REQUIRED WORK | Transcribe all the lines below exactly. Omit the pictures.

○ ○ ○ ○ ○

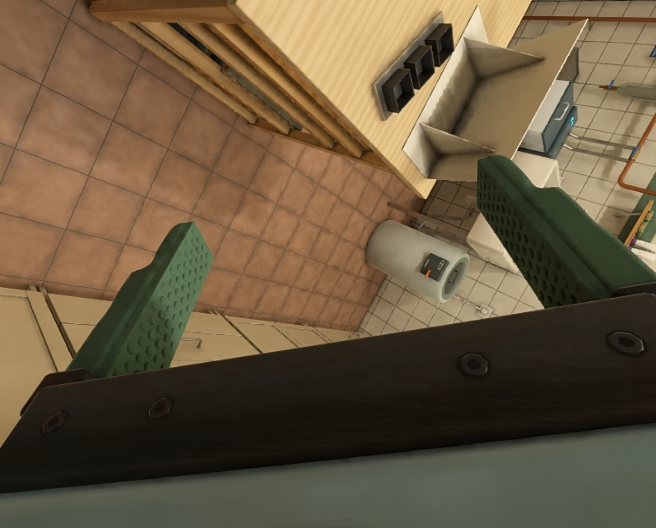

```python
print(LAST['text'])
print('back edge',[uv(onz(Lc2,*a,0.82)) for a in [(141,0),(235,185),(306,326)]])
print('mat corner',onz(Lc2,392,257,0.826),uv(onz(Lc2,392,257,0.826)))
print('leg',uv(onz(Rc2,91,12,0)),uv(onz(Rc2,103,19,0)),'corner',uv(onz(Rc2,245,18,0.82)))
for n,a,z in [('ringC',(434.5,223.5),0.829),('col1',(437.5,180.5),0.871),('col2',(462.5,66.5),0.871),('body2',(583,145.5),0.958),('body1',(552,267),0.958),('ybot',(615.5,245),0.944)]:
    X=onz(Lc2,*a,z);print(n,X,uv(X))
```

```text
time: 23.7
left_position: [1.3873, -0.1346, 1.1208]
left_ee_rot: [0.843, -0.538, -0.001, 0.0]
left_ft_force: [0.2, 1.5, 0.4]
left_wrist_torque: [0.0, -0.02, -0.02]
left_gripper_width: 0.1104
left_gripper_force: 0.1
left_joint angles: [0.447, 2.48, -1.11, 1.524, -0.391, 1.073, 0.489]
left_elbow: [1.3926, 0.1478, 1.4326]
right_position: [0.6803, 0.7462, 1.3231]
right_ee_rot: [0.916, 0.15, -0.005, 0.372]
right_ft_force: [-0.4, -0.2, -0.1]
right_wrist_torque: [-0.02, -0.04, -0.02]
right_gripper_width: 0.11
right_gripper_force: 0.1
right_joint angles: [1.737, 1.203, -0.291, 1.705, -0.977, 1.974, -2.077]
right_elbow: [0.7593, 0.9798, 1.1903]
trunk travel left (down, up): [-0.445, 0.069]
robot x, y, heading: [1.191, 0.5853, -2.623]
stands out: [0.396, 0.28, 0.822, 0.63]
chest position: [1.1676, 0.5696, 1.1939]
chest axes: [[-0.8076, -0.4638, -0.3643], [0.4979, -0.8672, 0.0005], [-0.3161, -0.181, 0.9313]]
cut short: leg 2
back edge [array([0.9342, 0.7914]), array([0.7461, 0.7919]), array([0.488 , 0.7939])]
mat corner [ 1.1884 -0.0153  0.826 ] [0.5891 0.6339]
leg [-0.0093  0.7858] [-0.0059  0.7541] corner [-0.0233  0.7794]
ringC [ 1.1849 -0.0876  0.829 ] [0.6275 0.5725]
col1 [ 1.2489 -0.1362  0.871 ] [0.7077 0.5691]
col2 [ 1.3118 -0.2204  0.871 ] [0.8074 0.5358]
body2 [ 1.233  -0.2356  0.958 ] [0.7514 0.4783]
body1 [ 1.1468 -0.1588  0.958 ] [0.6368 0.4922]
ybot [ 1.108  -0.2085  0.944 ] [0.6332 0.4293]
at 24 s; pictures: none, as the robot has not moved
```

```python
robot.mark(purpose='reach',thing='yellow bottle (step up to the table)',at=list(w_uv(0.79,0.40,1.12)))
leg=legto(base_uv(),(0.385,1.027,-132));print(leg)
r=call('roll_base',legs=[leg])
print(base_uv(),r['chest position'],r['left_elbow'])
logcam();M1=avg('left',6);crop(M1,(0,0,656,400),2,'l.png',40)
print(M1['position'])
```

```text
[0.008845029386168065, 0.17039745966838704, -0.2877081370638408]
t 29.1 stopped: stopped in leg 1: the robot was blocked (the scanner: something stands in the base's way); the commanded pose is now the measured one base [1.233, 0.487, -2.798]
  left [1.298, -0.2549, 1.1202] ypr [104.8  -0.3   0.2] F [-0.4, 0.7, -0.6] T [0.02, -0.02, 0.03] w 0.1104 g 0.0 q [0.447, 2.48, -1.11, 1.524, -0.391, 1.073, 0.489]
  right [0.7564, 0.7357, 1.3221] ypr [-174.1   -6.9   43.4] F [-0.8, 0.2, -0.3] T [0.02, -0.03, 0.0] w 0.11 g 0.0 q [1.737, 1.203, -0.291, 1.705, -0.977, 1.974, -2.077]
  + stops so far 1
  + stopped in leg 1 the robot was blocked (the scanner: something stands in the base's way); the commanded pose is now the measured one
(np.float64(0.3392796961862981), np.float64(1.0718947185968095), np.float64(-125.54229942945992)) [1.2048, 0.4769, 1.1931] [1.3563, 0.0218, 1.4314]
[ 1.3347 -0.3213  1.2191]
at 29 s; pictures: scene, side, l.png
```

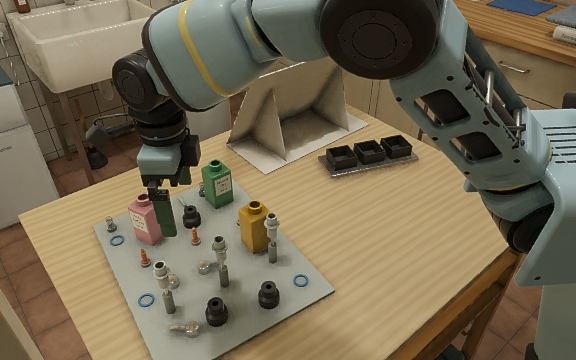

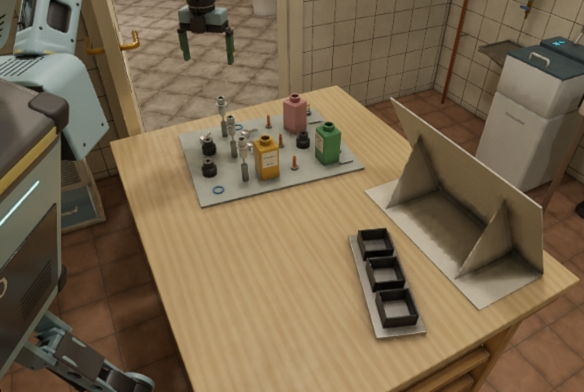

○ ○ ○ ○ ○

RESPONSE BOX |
```python
print(LAST['text'])
print('back edge',[uv(onz(Lc2,*a,0.82)) for a in [(141,0),(235,185),(306,326)]])
print('mat corner',onz(Lc2,392,257,0.826),uv(onz(Lc2,392,257,0.826)))
print('leg',uv(onz(Rc2,91,12,0)),uv(onz(Rc2,103,19,0)),'corner',uv(onz(Rc2,245,18,0.82)))
for n,a,z in [('ringC',(434.5,223.5),0.829),('col1',(437.5,180.5),0.871),('col2',(462.5,66.5),0.871),('body2',(583,145.5),0.958),('body1',(552,267),0.958),('ybot',(615.5,245),0.944)]:
    X=onz(Lc2,*a,z);print(n,X,uv(X))
```

```text
time: 23.7
left_position: [1.3873, -0.1346, 1.1208]
left_ee_rot: [0.843, -0.538, -0.001, 0.0]
left_ft_force: [0.2, 1.5, 0.4]
left_wrist_torque: [0.0, -0.02, -0.02]
left_gripper_width: 0.1104
left_gripper_force: 0.1
left_joint angles: [0.447, 2.48, -1.11, 1.524, -0.391, 1.073, 0.489]
left_elbow: [1.3926, 0.1478, 1.4326]
right_position: [0.6803, 0.7462, 1.3231]
right_ee_rot: [0.916, 0.15, -0.005, 0.372]
right_ft_force: [-0.4, -0.2, -0.1]
right_wrist_torque: [-0.02, -0.04, -0.02]
right_gripper_width: 0.11
right_gripper_force: 0.1
right_joint angles: [1.737, 1.203, -0.291, 1.705, -0.977, 1.974, -2.077]
right_elbow: [0.7593, 0.9798, 1.1903]
trunk travel left (down, up): [-0.445, 0.069]
robot x, y, heading: [1.191, 0.5853, -2.623]
stands out: [0.396, 0.28, 0.822, 0.63]
chest position: [1.1676, 0.5696, 1.1939]
chest axes: [[-0.8076, -0.4638, -0.3643], [0.4979, -0.8672, 0.0005], [-0.3161, -0.181, 0.9313]]
cut short: leg 2
back edge [array([0.9342, 0.7914]), array([0.7461, 0.7919]), array([0.488 , 0.7939])]
mat corner [ 1.1884 -0.0153  0.826 ] [0.5891 0.6339]
leg [-0.0093  0.7858] [-0.0059  0.7541] corner [-0.0233  0.7794]
ringC [ 1.1849 -0.0876  0.829 ] [0.6275 0.5725]
col1 [ 1.2489 -0.1362  0.871 ] [0.7077 0.5691]
col2 [ 1.3118 -0.2204  0.871 ] [0.8074 0.5358]
body2 [ 1.233  -0.2356  0.958 ] [0.7514 0.4783]
body1 [ 1.1468 -0.1588  0.958 ] [0.6368 0.4922]
ybot [ 1.108  -0.2085  0.944 ] [0.6332 0.4293]
at 24 s; pictures: none, as the robot has not moved
```

```python
robot.mark(purpose='reach',thing='yellow bottle (step up to the table)',at=list(w_uv(0.79,0.40,1.12)))
leg=legto(base_uv(),(0.385,1.027,-132));print(leg)
r=call('roll_base',legs=[leg])
print(base_uv(),r['chest position'],r['left_elbow'])
logcam();M1=avg('left',6);crop(M1,(0,0,656,400),2,'l.png',40)
print(M1['position'])
```

```text
[0.008845029386168065, 0.17039745966838704, -0.2877081370638408]
t 29.1 stopped: stopped in leg 1: the robot was blocked (the scanner: something stands in the base's way); the commanded pose is now the measured one base [1.233, 0.487, -2.798]
  left [1.298, -0.2549, 1.1202] ypr [104.8  -0.3   0.2] F [-0.4, 0.7, -0.6] T [0.02, -0.02, 0.03] w 0.1104 g 0.0 q [0.447, 2.48, -1.11, 1.524, -0.391, 1.073, 0.489]
  right [0.7564, 0.7357, 1.3221] ypr [-174.1   -6.9   43.4] F [-0.8, 0.2, -0.3] T [0.02, -0.03, 0.0] w 0.11 g 0.0 q [1.737, 1.203, -0.291, 1.705, -0.977, 1.974, -2.077]
  + stops so far 1
  + stopped in leg 1 the robot was blocked (the scanner: something stands in the base's way); the commanded pose is now the measured one
(np.float64(0.3392796961862981), np.float64(1.0718947185968095), np.float64(-125.54229942945992)) [1.2048, 0.4769, 1.1931] [1.3563, 0.0218, 1.4314]
[ 1.3347 -0.3213  1.2191]
at 29 s; pictures: scene, side, l.png
```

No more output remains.